Les violences qui étaient circonscrites dans le nord s’étendent depuis quelques années dans le centre du pays et la situation ne fait qu’empirer avec des affrontements intercommunautaires mais aussi à l’intérieur des communautés. Les conflits sont dus principalement à l’accès aux ressources qu’elles soient en eau ou en pâturage entre les peuls qui sont pour la plupart des pasteurs et les autres communautés qui vivent de l’agriculture ou de la pêche.

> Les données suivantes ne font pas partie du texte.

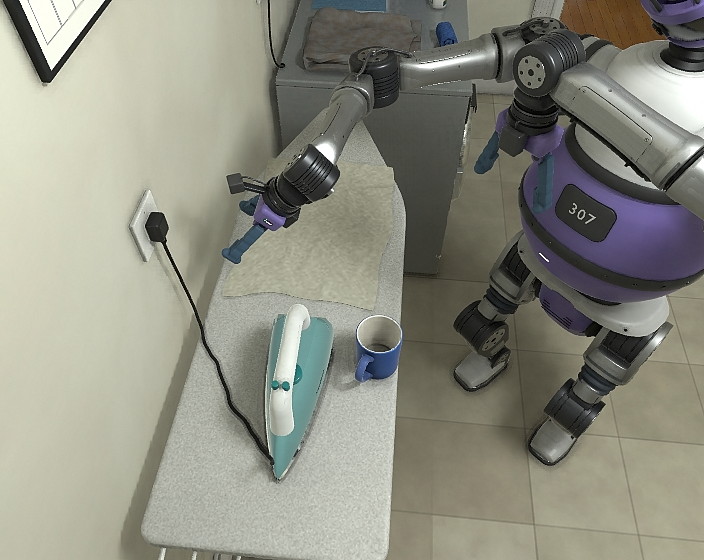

Les heurts deviennent sanglants car les armes de guerre sont en nombre et circulent facilement dans le pays, l’absence d’un État régulateur et médiateur permet aux islamistes de prospérer en s’insérant dans les conflits et en les exacerbant. Pas un mois ne passe sans que l’on assiste à des attaques et des représailles des milices armées communautaires comme « Dan Nan Ambassagou » ou islamistes. Dans tous les cas, ce sont les civils qui paient le plus lourd tribut.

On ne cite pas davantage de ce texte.